Der Landkreis Emsland hat beim Niedersächsischen Landesbetrieb für Wasserwirtschaft, Küsten- und Naturschutz (NLWKN) beantragt, den Planfeststellungsbeschluss zum Emssperrwerk zu ändern. Der Antrag sieht vor, die den Einstau der Tideems beschränkende Nebenbestimmung zum Salzgehalt bis maximal 2029 bis zu dreimal auszusetzen, soweit dies für die Durchführung von Schiffsüberführungen zwingend erforderlich ist.


Der Antrag ist Grundlage für ein wasserrechtliches Planfeststellungsverfahren mit einer umfassenden Beteiligung der Öffentlichkeit. Der NLWKN als zuständige Planfeststellungsbehörde hat daher für den Zeitraum 10. Februar bis einschließlich 9. März 2020 die Auslage der Antragsunterlagen in den Gemeinden Jemgum, Moormerland, Ostrhauderfehn, Rhauderfehn, Rhede (Ems) und Westoverledingen, den Samtgemeinden Dörpen und Jümme sowie den Städten Emden, Leer, Papenburg und Weener (Ems) veranlasst. Zu finden sind die Unterlagen in dieser Zeit auch im Internet unter https://www.nlwkn.niedersachsen.de und https://uvp.niedersachsen.de/.
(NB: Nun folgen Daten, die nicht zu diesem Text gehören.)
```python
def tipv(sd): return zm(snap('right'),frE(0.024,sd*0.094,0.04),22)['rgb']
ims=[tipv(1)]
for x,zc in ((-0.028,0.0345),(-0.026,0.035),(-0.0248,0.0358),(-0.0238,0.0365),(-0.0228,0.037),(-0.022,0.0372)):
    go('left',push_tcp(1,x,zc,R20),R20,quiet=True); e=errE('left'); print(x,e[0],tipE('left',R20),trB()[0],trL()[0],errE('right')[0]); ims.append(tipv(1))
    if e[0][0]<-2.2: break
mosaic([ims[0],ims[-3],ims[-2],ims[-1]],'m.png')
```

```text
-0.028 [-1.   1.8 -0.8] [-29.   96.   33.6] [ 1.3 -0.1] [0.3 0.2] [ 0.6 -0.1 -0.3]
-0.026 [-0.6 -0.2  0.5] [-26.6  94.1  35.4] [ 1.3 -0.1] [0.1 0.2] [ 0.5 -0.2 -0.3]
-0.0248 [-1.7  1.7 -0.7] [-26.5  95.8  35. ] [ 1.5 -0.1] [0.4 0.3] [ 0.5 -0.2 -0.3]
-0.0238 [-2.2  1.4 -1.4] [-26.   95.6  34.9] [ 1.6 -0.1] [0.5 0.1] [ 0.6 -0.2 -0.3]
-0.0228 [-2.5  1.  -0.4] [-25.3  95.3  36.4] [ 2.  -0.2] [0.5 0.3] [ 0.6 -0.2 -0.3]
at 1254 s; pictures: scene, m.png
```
Jeder, dessen Belange durch das Vorhaben berührt werden, kann sich bis einschließlich 9. April 2020 zu der Planung äußern. Des Weiteren werden die durch das Vorhaben in ihrem Aufgabenbereich berührten Behörden sowie die in Niedersachsen anerkannten Naturschutzvereinigungen beteiligt. Ein Erörterungstermin ist für den 3. Juni 2020 in Leer anberaumt.
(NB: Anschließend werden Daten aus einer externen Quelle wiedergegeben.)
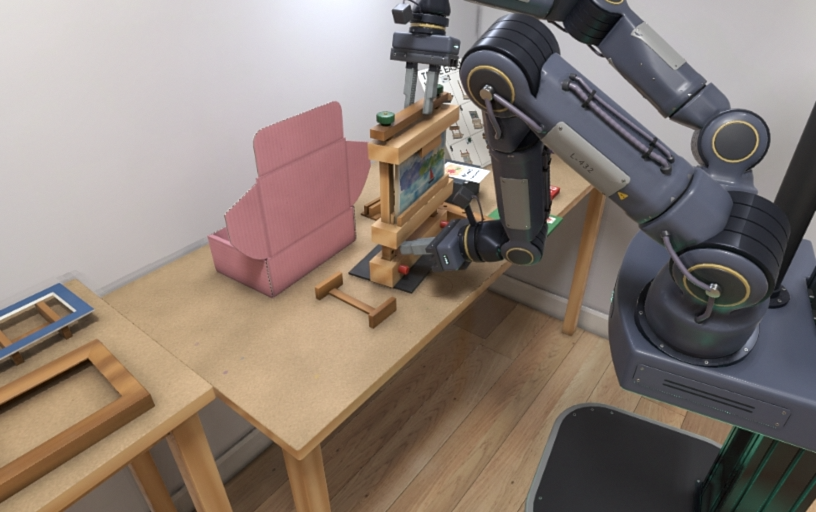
Der Antrag des Landkreises Emsland knüpft an eine bereits per Planänderungsbeschluss vom 17.07.2015 befristet bis zum Jahr 2019 zugelassene Aussetzung der Nebenbestimmung zum Salzgehalt an. Diese war bei der Überführung der AIDAnova im Oktober 2018 aufgrund ungünstiger Verhältnisse zur Anwendung gekommen. Der Landkreis Emsland wertet daher die weitere befristete Flexibilisierung der Staufunktion und damit angestrebte Schaffung von Überführungssicherheit als notwendige Maßnahme zur Verbesserung der regionalen Infrastruktur und als teilweise Umsetzung des im Vertrag zum Masterplan Ems 2050 vereinbarten Ziels, den Standort der Meyer Werft in Papenburg zu sichern.